All of these remind me of the Zawinski’s Law: “Every program attempts to expand until it can read mail. Those programs which cannot so expand are replaced by ones which can.” I can also come up with the Chan’s Law of Workflow Automation: “Every workflow automation program attempts to expand until it reinvents Make. Those programs which cannot so expand are replaced by ones which can.”

doit, targets, drake, luigi, snakemake, Rake, Ninja, cargo-make… We just don’t want to use Make, although The Turing Way does suggest using Make, the Software Carpentry suggests using Make. Despite the CCS Compendium uses doit, I still needed to use Make in the above mentioned executable research compendium of “Four Best Practices.”

After all of the above discussions, I seem to come up with a Conjecture: Maybe we don’t need a template a.k.a. standard a.k.a. reusable implementation of executable compendium. It is because there is no standard workflow. Organizing workflow around an R package — the approach used by rrtools — might sound unnatural to many. Meanwhile, the intertwining of Python, Make, and whatever, might sound unnatural to many other. And that’s might be the reason why we have so many underused templates a.k.a. standards, a.k.a. reusable implementations. Not just because of Not-Invented-Here Syndrome.

Coda

What we really need, perhaps, is what is described in The Turing Way: A description of a research compendium.
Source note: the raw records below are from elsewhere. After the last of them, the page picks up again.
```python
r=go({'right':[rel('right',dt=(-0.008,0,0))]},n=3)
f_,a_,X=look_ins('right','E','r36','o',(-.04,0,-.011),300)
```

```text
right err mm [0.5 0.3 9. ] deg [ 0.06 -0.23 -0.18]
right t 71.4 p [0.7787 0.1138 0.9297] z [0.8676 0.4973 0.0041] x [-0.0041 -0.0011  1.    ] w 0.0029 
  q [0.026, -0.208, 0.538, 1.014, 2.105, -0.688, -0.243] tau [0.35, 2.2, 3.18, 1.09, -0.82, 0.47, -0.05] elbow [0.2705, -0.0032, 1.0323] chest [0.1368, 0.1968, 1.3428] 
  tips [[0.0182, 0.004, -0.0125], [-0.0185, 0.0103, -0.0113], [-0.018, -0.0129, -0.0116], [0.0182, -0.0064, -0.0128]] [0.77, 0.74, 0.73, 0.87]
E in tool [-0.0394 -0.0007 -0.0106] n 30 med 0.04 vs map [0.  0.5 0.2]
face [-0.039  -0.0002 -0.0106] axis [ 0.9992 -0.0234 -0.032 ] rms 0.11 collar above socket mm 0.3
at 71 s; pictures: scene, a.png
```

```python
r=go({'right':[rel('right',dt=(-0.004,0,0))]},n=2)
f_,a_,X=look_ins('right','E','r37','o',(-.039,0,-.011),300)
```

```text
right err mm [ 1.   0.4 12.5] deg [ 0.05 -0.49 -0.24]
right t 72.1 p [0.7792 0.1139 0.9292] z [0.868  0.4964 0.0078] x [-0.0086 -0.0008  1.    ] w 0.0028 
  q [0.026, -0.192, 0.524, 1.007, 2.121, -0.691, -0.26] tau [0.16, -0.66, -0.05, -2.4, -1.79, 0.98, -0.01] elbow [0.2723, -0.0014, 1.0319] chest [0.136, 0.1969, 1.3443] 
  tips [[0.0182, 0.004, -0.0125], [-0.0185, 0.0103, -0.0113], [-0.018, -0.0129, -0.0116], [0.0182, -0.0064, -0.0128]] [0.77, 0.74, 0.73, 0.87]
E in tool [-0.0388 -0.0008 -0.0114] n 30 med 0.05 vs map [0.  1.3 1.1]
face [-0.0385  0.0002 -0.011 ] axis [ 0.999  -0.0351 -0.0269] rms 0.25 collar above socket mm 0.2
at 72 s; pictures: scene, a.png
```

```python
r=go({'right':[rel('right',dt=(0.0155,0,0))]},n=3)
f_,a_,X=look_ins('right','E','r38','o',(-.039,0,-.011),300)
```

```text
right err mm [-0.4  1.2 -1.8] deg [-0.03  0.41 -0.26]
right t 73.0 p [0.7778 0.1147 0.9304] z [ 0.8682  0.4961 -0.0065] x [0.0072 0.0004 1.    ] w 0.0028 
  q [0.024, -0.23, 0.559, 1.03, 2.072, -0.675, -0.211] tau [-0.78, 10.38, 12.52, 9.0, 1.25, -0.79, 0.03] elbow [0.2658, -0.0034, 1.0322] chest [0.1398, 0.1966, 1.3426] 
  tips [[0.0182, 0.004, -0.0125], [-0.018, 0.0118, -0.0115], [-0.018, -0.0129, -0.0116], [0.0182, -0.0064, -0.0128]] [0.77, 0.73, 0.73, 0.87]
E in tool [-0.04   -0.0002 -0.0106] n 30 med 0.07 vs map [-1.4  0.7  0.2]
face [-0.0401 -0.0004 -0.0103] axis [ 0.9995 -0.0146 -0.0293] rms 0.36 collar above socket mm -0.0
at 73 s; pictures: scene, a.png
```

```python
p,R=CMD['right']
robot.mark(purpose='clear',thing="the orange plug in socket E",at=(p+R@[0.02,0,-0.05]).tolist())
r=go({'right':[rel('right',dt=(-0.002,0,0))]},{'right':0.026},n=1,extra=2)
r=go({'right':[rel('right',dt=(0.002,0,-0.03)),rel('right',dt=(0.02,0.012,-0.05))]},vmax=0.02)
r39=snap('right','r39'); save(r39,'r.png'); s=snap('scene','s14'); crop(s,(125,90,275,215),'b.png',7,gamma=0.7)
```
  1. Files should be organized in a conventional folder structure;
  2. Data, methods, and output should be clearly separated;
  3. The computational environment should be specified.

And rang is helpful for the third point.


  1. Gentleman, R., & Temple Lang, D. (2007). Statistical analyses and reproducible research. Journal of Computational and Graphical Statistics, 16(1), 1-23. doi The paper was published official in 2007. But earlier draft of the paper was published as earlier as 2004. There is also an earlier conceptualization called “Integrated Documents” by Sawitzki (2002).